Прошло двѣ недѣли; сенаторъ Плэнфильдъ и другія лица, заинтересованныя въ Весторскихъ земляхъ, обѣдали нѣсколько разъ у Ричарда. Объ отъѣздѣ Берты не было и помину. Треденниса это очень безпокоило, и онъ наконецъ рѣшился откровенно поговорить съ Арбутнотомъ, зная, какое вліяніе послѣдній имѣлъ на Берту и ея мужа.
-- Я только что думалъ о васъ и о семьѣ Амори, сказалъ онъ, встрѣтивъ Арбутнота на улицѣ.
-- Я всегда радъ, когда мое имя мысленно соединяютъ съ именами мистера и мистриссъ Амори, отвѣчалъ Арбутнотъ съ большей искренностью, чѣмъ можно было въ немъ заподозрить съ перваго взгляда:-- а что ихъ друзья, думая о нихъ, думаютъ и обо мнѣ -- очень естественно, потому что мы соединены самой тѣсной дружбой уже много лѣтъ.
-- Значитъ вы не найдете страннымъ, что я думалъ о вашемъ вліяніи на мистриссъ Амори...

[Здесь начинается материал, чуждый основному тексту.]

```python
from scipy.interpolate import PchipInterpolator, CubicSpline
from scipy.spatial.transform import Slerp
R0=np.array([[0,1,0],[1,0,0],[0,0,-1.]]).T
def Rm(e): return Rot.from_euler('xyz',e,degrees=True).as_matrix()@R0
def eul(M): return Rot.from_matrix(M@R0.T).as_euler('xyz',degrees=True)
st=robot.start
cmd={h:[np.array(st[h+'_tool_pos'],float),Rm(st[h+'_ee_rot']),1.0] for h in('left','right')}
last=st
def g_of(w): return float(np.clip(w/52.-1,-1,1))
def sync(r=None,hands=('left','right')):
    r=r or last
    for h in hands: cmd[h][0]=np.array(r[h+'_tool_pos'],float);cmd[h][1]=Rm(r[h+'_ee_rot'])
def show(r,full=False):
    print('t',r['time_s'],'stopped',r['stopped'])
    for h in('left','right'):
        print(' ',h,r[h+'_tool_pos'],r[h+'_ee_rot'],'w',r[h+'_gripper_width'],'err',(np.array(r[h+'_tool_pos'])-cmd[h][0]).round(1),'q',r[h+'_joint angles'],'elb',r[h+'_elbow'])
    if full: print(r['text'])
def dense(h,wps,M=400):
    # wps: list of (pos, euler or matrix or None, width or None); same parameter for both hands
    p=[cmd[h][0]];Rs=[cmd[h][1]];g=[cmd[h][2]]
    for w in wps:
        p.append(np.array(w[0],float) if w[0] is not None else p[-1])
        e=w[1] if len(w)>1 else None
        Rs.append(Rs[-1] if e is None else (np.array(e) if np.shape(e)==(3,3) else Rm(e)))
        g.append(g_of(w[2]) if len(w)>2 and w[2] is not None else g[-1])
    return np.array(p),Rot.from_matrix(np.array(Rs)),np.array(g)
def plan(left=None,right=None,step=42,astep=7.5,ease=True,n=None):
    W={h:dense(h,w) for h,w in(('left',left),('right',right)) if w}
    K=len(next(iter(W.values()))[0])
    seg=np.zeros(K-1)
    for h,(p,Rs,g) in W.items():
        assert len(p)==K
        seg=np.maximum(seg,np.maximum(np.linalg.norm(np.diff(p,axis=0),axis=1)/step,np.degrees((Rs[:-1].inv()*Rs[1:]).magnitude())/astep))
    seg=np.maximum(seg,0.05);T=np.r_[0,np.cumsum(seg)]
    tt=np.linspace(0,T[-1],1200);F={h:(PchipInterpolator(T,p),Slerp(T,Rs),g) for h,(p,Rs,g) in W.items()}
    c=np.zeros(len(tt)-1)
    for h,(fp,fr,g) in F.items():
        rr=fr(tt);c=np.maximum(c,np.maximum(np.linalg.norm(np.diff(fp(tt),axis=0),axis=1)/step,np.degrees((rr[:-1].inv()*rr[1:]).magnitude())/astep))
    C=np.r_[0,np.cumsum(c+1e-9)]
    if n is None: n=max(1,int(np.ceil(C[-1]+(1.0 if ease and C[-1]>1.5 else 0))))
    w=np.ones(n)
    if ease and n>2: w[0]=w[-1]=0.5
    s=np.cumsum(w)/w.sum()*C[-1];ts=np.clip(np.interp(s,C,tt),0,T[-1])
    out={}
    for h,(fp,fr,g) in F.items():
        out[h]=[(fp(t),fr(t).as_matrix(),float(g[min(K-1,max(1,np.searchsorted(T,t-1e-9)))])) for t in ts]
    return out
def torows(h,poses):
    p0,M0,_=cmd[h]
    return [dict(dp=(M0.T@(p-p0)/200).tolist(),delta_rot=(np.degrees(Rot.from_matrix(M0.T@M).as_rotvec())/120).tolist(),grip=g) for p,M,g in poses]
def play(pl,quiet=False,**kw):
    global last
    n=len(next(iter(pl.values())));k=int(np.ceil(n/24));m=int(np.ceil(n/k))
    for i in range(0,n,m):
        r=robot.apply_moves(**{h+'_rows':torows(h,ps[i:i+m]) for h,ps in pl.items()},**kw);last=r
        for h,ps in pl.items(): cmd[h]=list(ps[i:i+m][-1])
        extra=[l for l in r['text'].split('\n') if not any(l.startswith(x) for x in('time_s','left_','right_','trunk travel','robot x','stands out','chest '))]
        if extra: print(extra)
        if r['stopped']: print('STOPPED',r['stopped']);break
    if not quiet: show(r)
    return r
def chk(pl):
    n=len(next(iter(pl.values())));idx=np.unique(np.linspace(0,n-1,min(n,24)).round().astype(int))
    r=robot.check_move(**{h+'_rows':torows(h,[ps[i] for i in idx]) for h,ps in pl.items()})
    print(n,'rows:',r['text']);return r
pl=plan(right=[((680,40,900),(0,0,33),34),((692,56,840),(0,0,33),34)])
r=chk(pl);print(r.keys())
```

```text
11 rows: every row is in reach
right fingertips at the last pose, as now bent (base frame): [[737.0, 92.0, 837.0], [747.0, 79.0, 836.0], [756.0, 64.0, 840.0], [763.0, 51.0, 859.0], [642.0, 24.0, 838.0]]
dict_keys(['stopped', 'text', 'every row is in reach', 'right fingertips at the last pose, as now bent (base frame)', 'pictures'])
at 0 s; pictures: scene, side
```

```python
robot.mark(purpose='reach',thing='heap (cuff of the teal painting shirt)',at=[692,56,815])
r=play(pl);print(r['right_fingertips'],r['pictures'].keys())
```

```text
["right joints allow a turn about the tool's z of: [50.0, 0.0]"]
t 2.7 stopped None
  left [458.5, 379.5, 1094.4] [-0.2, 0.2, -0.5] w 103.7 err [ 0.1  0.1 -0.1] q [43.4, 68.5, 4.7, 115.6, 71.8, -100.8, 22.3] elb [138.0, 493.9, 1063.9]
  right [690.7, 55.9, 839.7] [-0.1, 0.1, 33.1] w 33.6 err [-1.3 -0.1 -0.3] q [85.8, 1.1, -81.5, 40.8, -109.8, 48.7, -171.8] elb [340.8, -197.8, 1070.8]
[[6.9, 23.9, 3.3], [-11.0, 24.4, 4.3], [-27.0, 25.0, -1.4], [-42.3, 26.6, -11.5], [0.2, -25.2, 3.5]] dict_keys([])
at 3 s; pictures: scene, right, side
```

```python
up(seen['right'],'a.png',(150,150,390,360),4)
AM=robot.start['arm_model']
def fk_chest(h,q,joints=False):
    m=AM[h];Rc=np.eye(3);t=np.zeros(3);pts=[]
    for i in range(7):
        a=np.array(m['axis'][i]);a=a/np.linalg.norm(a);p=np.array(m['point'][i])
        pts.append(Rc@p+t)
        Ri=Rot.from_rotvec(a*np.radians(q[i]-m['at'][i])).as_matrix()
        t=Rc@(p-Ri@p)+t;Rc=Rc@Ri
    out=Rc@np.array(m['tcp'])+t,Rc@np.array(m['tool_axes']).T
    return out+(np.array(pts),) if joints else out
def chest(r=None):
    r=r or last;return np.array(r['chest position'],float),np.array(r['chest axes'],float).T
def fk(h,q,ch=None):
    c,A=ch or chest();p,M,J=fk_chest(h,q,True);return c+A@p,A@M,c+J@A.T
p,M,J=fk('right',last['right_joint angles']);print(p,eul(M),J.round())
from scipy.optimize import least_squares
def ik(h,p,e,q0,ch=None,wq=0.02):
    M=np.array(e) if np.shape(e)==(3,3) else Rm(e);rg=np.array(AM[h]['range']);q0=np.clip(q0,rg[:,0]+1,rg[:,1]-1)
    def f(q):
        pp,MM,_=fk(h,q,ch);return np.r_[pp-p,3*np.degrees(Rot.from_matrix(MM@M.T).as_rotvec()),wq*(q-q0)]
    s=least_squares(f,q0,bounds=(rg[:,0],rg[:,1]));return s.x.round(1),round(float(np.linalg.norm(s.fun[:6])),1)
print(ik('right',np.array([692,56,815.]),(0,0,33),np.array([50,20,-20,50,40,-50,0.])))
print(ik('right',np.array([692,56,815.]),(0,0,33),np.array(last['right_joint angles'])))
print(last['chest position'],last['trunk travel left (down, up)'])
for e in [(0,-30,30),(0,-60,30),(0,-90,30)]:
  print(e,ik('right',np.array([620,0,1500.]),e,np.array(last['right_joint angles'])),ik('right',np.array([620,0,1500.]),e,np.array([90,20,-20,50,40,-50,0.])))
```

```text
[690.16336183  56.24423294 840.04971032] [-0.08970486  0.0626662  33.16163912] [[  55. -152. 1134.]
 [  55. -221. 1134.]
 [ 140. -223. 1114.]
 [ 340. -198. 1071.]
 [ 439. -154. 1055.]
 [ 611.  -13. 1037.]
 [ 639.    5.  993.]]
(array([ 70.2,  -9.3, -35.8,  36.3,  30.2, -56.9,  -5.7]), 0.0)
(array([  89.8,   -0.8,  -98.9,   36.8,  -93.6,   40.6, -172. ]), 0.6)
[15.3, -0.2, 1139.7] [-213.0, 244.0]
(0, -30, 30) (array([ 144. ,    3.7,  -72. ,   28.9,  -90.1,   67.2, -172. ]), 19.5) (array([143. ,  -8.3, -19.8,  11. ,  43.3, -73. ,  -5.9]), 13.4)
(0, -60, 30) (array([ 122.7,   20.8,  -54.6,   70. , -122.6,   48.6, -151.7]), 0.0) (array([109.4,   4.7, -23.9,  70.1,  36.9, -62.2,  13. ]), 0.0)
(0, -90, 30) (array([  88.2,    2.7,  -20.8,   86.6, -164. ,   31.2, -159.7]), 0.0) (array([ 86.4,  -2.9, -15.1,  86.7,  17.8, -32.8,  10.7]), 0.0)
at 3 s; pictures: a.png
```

-- О, какъ бы я желалъ, чтобъ мое вліяніе равнялось тому интересу, который я принимаю въ ней, произнесъ Арбутнотъ:-- я глубоко и искренно интересуюсь ею.
-- Я... началъ Треденнисъ... Я...
И онъ остановился.
-- Вы еще болѣе интересуетесь ею, чѣмъ я, если это возможно продолжалъ Арбутнотъ:-- и это объясняется не вашимъ родствомъ -- родство тутъ ни причемъ -- но тѣмъ обстоятельствомъ, что вы знали ее ребенкомъ и очень любите профессора.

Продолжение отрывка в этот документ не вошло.